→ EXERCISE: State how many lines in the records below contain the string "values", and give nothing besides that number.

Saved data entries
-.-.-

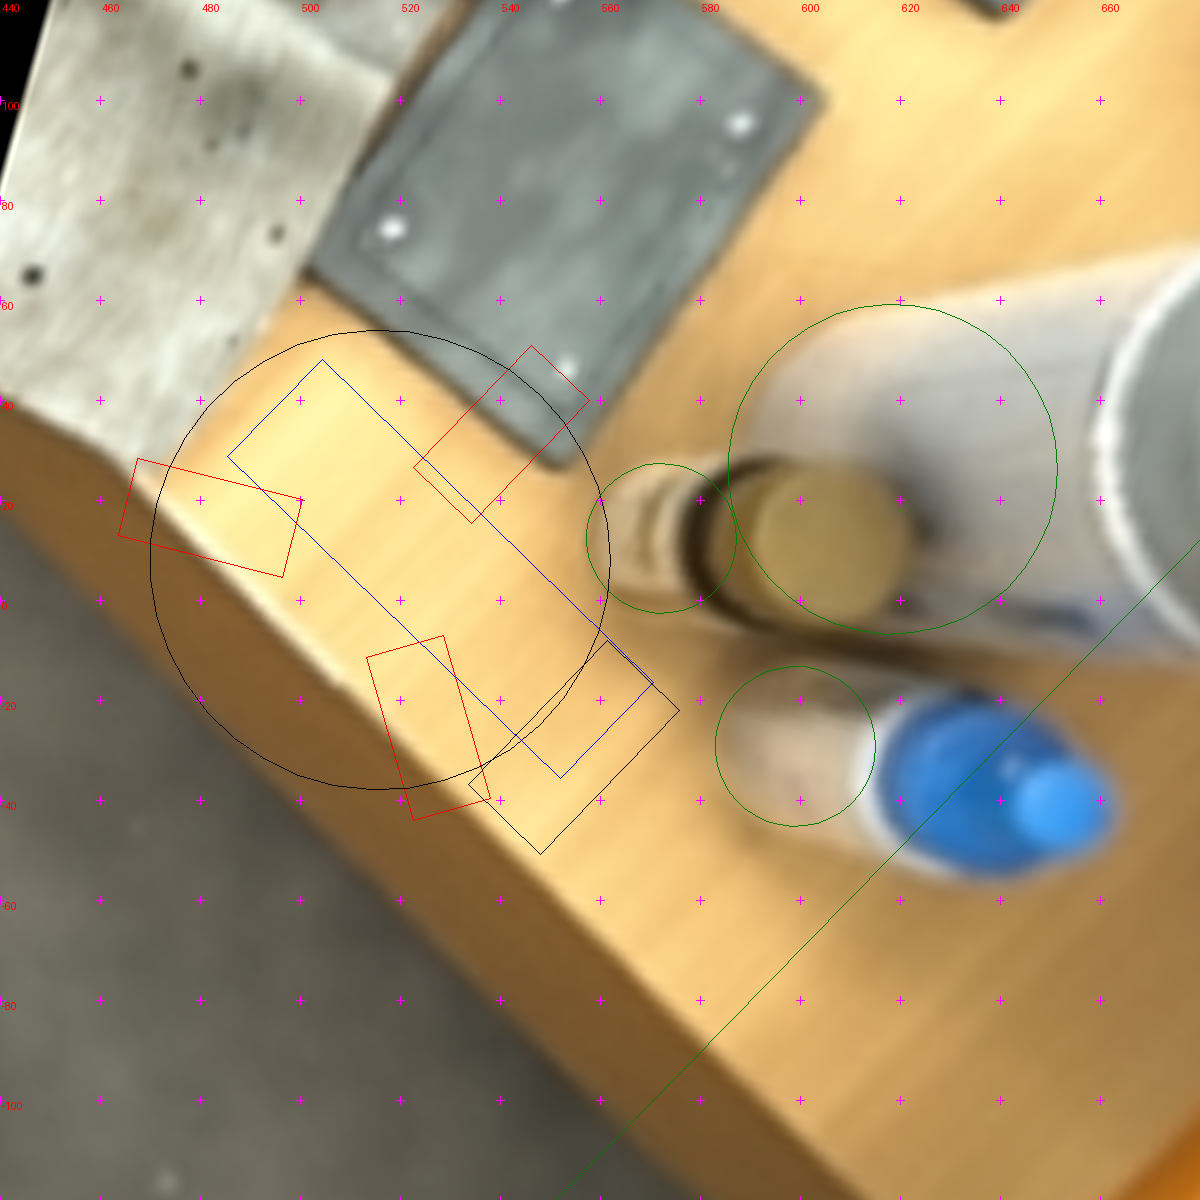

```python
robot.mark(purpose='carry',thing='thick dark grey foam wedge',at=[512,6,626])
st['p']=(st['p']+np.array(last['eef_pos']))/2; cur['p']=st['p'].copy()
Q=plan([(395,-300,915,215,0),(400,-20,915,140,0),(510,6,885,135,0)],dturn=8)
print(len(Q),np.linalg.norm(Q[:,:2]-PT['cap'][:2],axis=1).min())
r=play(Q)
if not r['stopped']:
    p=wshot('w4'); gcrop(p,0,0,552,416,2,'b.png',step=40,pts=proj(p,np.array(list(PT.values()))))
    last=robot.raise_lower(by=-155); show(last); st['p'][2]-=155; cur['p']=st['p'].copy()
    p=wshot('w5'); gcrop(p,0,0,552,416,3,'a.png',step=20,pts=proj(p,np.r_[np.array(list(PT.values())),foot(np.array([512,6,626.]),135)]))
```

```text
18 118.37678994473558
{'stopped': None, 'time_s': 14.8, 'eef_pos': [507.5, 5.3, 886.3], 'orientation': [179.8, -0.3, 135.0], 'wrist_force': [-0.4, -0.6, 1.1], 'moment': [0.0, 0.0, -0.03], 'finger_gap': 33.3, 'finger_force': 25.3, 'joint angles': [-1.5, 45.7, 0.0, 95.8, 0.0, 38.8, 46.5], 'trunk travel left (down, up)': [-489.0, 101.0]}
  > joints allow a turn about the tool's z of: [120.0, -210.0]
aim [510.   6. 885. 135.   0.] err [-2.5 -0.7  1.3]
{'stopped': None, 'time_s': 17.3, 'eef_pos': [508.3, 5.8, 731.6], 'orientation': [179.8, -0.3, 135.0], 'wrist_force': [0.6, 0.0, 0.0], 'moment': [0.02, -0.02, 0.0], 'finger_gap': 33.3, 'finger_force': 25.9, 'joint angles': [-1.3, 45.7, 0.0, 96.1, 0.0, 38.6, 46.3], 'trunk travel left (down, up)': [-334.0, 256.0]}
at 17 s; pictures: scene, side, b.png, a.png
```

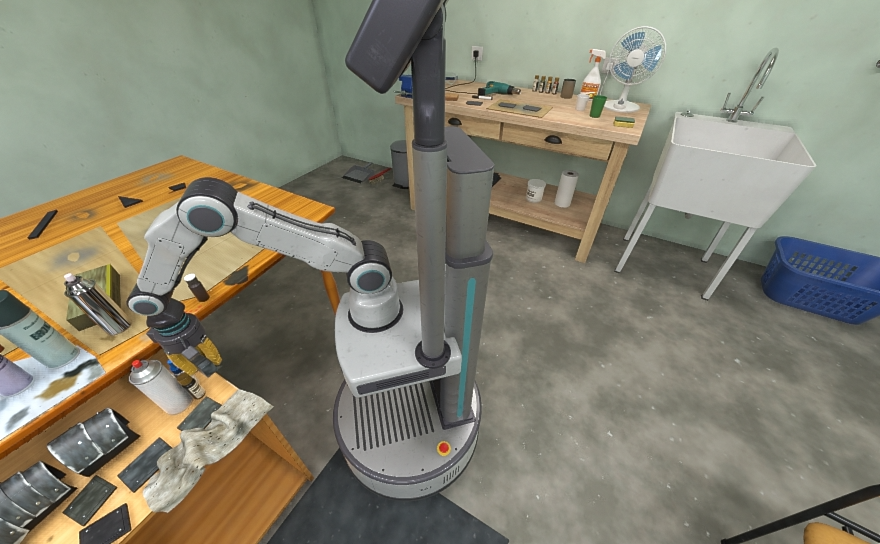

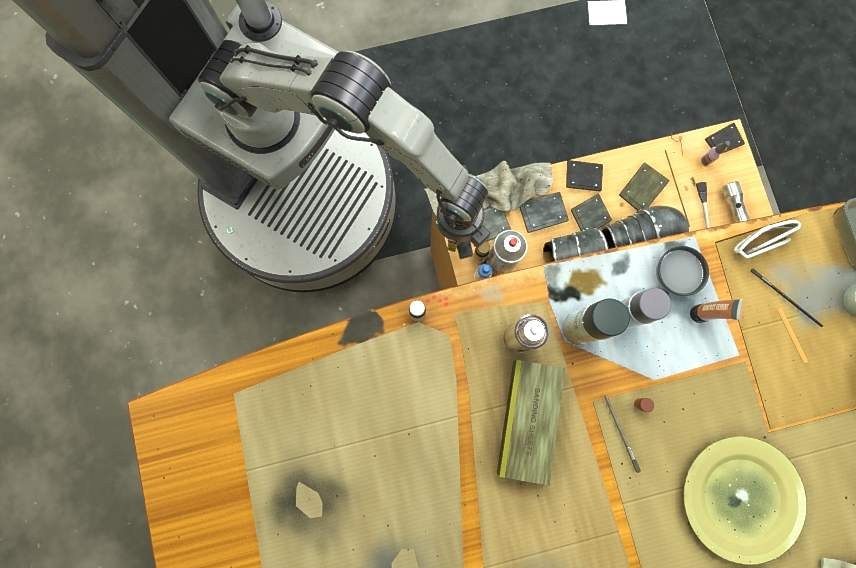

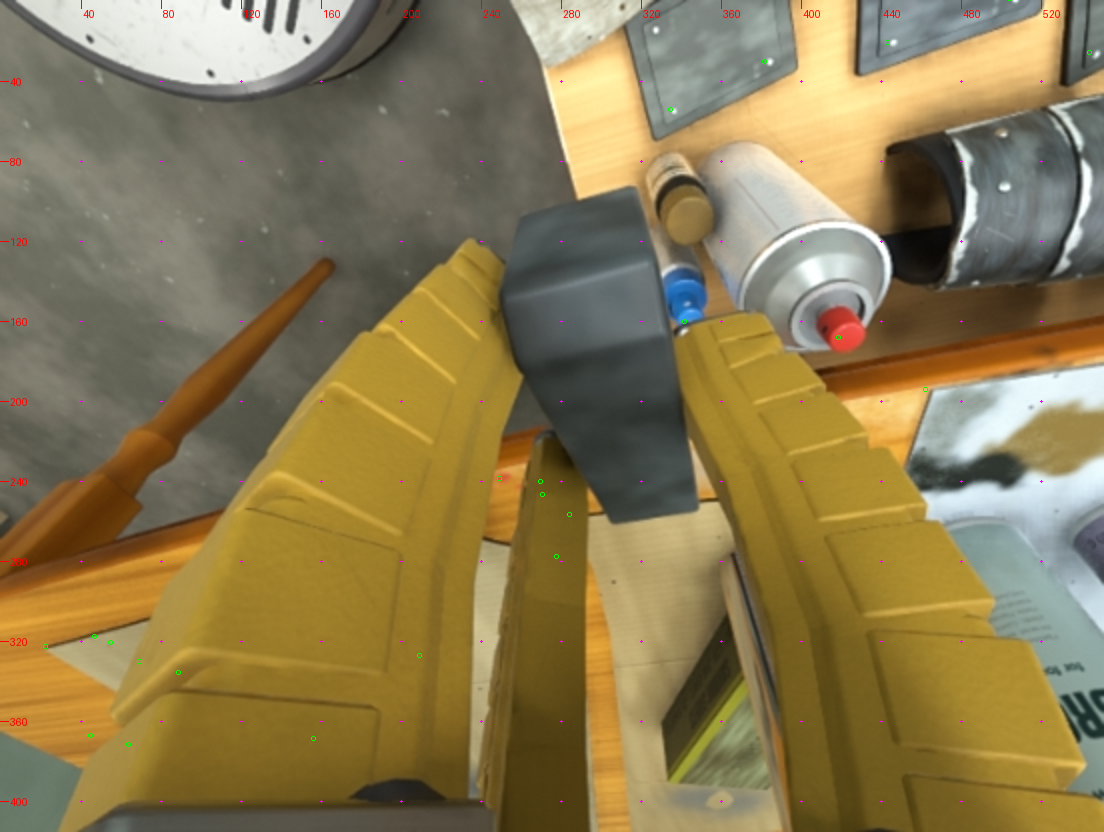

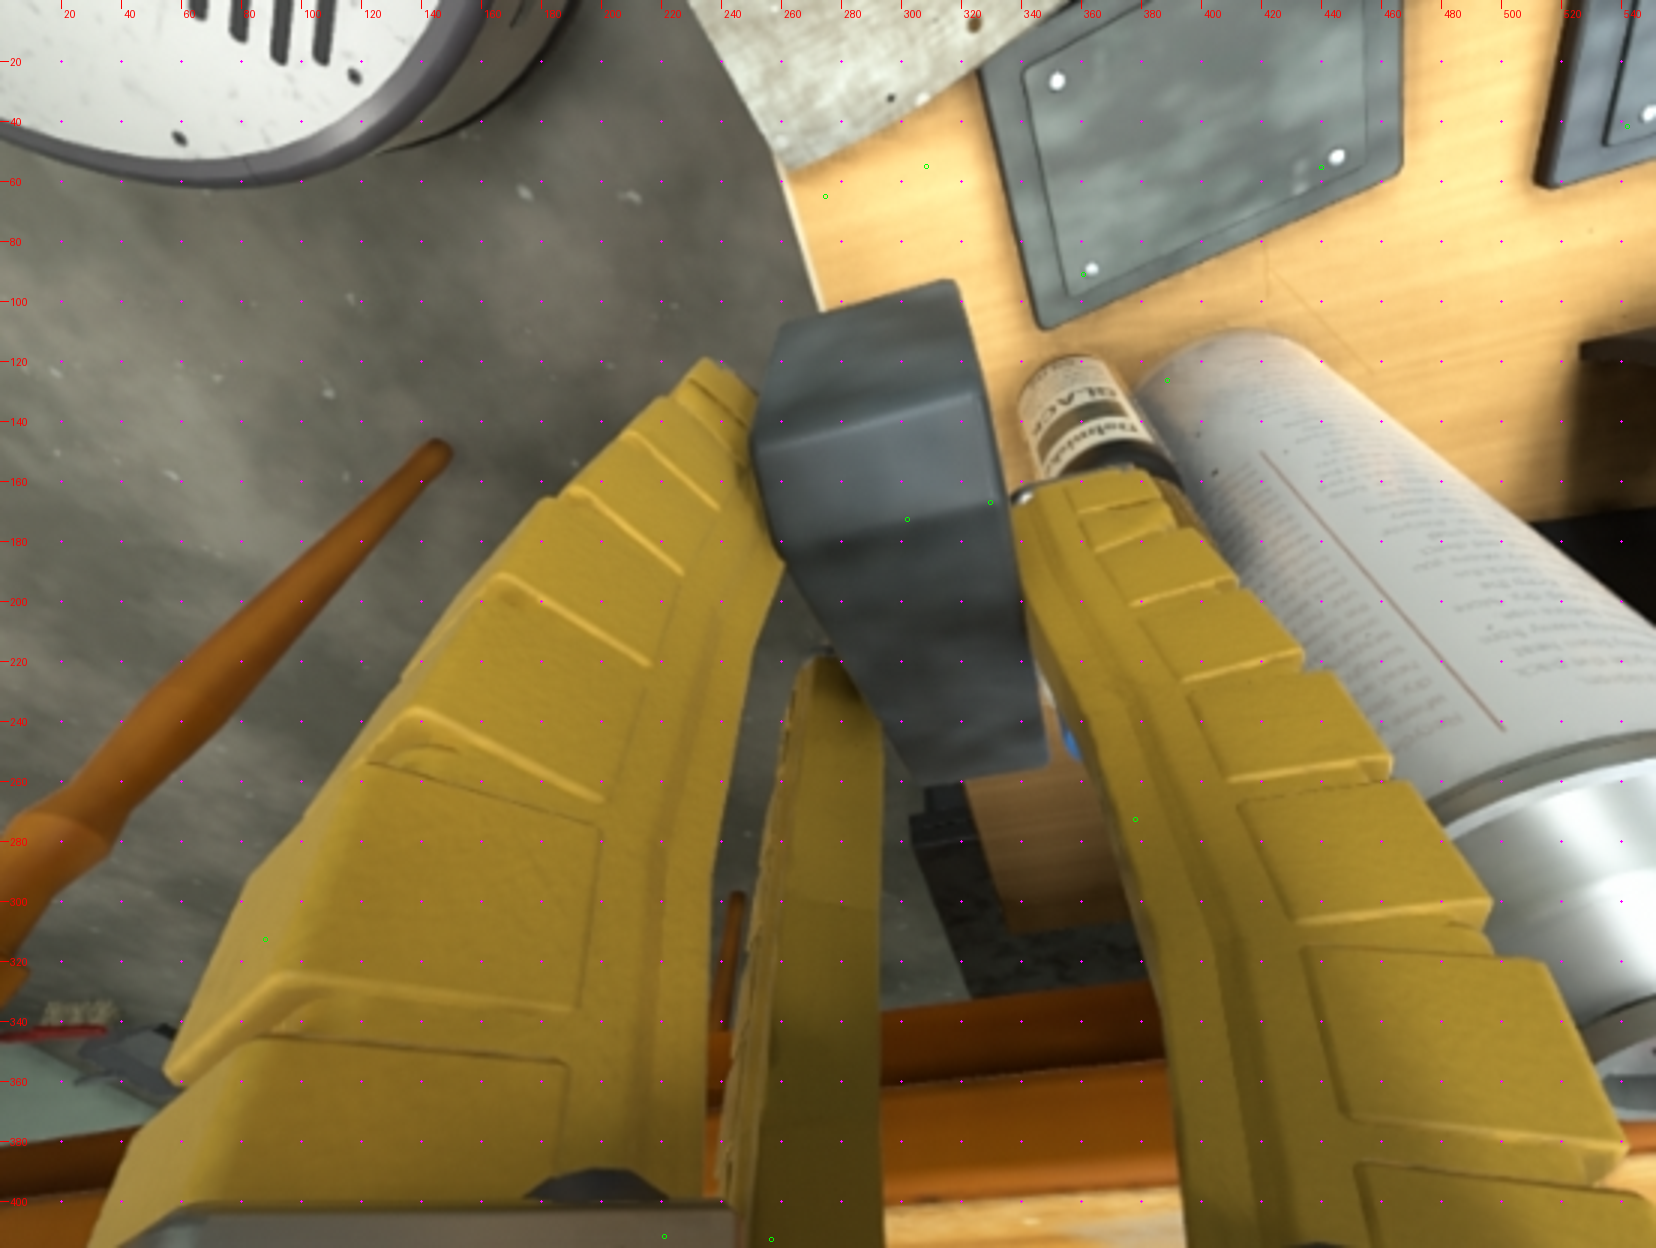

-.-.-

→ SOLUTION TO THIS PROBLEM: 2